A quick glance in the Science and Health sections of any major newspaper reveals how enamored mainstream culture in the United States has become with evolutionary neuropsychology. Over the last two decades, this scientific paradigm has been popularized to justify “common sense” notions about human sociality and behavior, especially the idea that the human brain is “hardwired” by, or for, [End Page 64] gender, race, sexuality, and the like. The notions that bisexuality in men does not exist, that women are wired to find sexual submission arousing, and that ethnocentrism is the result of ancient chemical distributions in the brain that promote trust only toward one’s “in-group” are among neuropsychology’s greatest hits. As a result, racism, sexism, and the violence that often results from these are regularly legitimated and naturalized.

It is this search for a one-to-one correlation between brains and behavior that Rebecca Jordan-Young attacks so viscerally in Brain Storm: The Flaws in the Science of Sex Differences. She targets one particularly beloved story in her analysis—the notion that prenatal hormone exposures permanently sexually differentiate the brain.

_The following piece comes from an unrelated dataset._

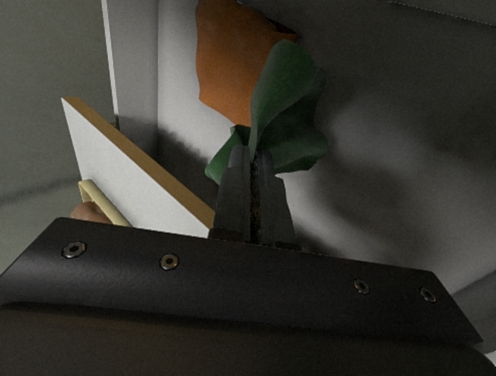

Jordan-Young’s stated goal is not to answer questions, but rather to “question answers”—specifically regarding what scientists assume to know about differences in the brains of men and women, heterosexuals and homosexuals, or what may be called “androphiles” and “gynephiles.”

Beginning in the mid-twentieth century, the notion that early hormones “create permanent masculine or feminine patterns of desire, personality, temperament, and cognition” (xi) became clinically prolific. Psychologists like John Money and his archrival Milton Diamond were some of the first to utilize Brain Organization Theory or “BOT” to explain the essential and dimorphic nature of sexual difference. Over the second half of the twentieth century, BOT became the most popular explanation for everything from sexual orientation to social reproduction. The story goes like this: our brains are bathed in hormones in utero, there are only two ways they can be bathed, this hormonal bath becomes fixed neurologically, and for the rest of our lives we live out this binary destiny. Thus, BOT is really about discovering the truth of masculinity and femininity. But, as Jordan-Young provocatively inquires, how can we really ever define, let alone measure, such fuzzy concepts as “feminine sexuality” and “behavioral masculinization”?

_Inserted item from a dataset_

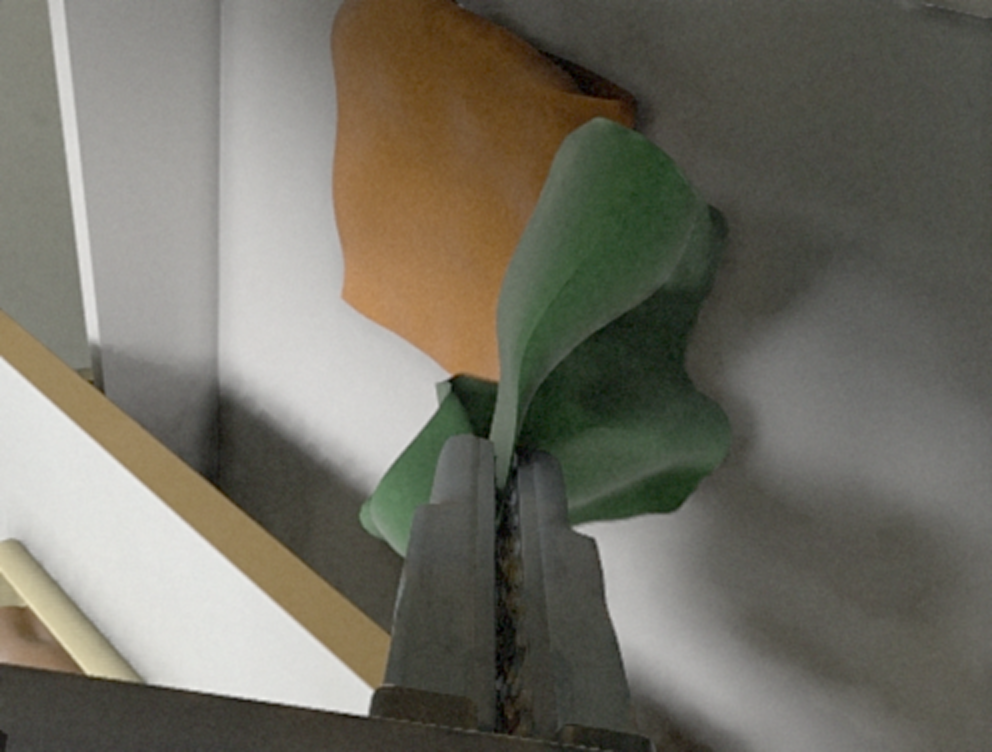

Following other feminist pioneers like Anne Fausto-Sterling, Evelyn Fox Keller, and Karen Barad, Jordan-Young makes it clear that she is, first and foremost, a scientist. The business of this book is to tell the story of BOT, how it originated, how it has been manipulated and reified, and then to tear it apart, through a synthetic, critical, and thoroughly scientific analysis (which Jordan-Young half-jokingly acknowledges may be “passé” for many feminist and queer theorists today). Jordan-Young shows that almost all of the experiments that test BOT—from cohort studies that examine intersex conditions and the effect of diethylstilbestrol (DES) on fetal brain development to case-control studies which “work backward” from purportedly-distinct groups like gay and straight men—simply do not hold up to the scientific standards of reliability and validity. With devastating precision she shows that these studies do not measure the same variables or compare the same populations, and that due to these definitional and measurement issues and sloppy designs, they represent nothing more than folklore posing as empirical evidence.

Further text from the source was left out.